DB Breweries is a New Zealand brewing company founded in 1930 by Sir Henry Kelliher and Morton Coutts in Auckland. Asia Pacific Breweries acquired 90% of DB Breweries in 2004.

There are several beers produced under the DB brand, including DB Draught, a 4% amber coloured lager and Export Gold, a 4% pale lager.

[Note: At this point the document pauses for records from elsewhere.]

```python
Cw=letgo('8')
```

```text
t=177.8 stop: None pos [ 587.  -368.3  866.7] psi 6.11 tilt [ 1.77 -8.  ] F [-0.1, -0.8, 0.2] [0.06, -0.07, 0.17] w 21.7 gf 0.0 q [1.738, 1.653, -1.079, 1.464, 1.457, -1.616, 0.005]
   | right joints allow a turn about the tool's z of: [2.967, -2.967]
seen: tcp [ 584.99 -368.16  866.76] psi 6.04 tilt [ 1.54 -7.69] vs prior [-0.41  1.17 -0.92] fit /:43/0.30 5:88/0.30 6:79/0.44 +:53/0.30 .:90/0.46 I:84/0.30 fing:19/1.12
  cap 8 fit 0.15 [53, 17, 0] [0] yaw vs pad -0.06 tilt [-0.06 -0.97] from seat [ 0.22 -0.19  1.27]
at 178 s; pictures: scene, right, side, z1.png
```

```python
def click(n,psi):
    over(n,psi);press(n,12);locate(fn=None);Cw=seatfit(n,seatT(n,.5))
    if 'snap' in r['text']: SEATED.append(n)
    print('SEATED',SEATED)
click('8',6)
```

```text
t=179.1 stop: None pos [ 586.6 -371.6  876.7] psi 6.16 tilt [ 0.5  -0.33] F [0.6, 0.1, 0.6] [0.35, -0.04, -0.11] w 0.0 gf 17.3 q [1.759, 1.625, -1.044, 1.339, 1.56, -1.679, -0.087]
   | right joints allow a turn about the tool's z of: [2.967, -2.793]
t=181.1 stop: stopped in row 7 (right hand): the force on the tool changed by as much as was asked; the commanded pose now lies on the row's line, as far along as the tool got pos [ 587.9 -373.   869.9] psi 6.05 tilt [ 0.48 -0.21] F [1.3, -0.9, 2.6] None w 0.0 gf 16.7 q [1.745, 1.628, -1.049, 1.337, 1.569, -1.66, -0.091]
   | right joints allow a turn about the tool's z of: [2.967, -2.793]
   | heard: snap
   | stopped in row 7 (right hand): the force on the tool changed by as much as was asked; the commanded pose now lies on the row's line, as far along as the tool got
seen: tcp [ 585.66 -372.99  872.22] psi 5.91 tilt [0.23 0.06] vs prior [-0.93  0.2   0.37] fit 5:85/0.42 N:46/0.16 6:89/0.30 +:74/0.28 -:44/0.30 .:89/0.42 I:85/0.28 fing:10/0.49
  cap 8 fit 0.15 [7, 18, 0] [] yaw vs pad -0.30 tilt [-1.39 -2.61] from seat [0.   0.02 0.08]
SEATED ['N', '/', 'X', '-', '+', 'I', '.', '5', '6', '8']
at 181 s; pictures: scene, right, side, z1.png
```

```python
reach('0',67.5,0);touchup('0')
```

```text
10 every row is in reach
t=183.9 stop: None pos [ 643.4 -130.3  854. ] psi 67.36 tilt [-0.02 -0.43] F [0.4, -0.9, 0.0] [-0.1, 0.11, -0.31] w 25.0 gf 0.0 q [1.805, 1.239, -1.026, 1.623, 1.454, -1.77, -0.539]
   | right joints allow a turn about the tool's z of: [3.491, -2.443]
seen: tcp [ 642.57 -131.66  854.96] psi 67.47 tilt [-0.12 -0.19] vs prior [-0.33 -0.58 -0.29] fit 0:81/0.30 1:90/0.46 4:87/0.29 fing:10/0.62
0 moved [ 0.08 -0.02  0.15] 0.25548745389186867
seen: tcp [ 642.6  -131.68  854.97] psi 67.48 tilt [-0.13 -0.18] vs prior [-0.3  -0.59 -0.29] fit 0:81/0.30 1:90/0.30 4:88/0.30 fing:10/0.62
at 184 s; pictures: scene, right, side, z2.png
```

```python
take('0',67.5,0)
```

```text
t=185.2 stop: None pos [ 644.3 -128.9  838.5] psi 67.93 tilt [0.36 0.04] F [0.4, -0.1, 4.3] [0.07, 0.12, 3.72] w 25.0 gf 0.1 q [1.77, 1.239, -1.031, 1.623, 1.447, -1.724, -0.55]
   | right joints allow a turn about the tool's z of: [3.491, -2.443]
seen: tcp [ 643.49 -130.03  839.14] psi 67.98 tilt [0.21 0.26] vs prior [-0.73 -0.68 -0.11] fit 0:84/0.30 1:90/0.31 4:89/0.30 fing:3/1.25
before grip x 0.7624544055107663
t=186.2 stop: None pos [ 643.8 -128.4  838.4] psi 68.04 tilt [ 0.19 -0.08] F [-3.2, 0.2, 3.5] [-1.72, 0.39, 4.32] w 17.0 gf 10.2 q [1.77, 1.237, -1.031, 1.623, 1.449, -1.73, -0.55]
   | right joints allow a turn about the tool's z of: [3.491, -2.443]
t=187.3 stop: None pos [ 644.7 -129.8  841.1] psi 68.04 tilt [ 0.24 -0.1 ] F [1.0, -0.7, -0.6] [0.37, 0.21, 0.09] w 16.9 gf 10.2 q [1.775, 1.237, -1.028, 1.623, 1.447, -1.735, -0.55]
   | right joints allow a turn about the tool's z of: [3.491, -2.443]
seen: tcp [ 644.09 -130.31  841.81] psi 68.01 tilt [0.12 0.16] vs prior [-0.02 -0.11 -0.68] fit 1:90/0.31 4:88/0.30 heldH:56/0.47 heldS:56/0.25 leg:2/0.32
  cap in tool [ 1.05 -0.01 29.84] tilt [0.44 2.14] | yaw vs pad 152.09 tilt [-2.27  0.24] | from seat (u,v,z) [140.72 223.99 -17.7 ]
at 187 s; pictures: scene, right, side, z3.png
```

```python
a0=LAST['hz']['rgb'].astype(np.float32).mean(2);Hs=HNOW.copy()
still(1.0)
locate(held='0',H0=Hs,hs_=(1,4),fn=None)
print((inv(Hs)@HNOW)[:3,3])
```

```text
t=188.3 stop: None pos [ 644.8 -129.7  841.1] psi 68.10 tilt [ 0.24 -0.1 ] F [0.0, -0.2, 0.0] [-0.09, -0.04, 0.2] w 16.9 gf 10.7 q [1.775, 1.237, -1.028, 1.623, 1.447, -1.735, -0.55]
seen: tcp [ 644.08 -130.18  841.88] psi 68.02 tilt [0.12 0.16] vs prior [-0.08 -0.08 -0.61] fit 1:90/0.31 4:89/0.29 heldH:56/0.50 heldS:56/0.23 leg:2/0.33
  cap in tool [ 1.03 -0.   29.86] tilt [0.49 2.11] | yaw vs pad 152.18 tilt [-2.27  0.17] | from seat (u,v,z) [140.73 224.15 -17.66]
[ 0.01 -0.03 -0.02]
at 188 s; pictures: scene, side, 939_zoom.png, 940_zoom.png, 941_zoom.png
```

Export Gold was first brewed as DB Export as a result of the "Black Budget" from then Minister of Finance Arnold Nordmeyer which imposed extremely high duty on imported premium lagers, though the extent to which the 'black budget' influenced the creation of DB Export is currently under dispute. DB Export was initially brewed as a 5.4% premium lager and with "Export" in the title to compete with international premium lagers. In 1994, the name was changed from DB Export to DB Export Gold, and in 1998 to simply Export Gold.

====Tui Brewery====
The Tui Brewery was established in 1889 in Mangatainoka in the Wairarapa region of North Island New Zealand by Henry Wagstaff and Edward Lyons Russell; it was taken over by DB Breweries in 1969. The brewery tower is shown in advertising campaigns for Tui Beer which feature a statement, such as "War will bring peace" followed by the dismissive tag line "Yeah right". Tui East India Pale Ale (Tui), a 4% amber lager, is the main brand.

====Monteith's====
Monteith's Brewery Company was originally a family-owned brewery on New Zealand's South Island West coast. DB Breweries bought it and closed its Greymouth brewery in 2001; this was since reopened, however, and production also takes place at Auckland.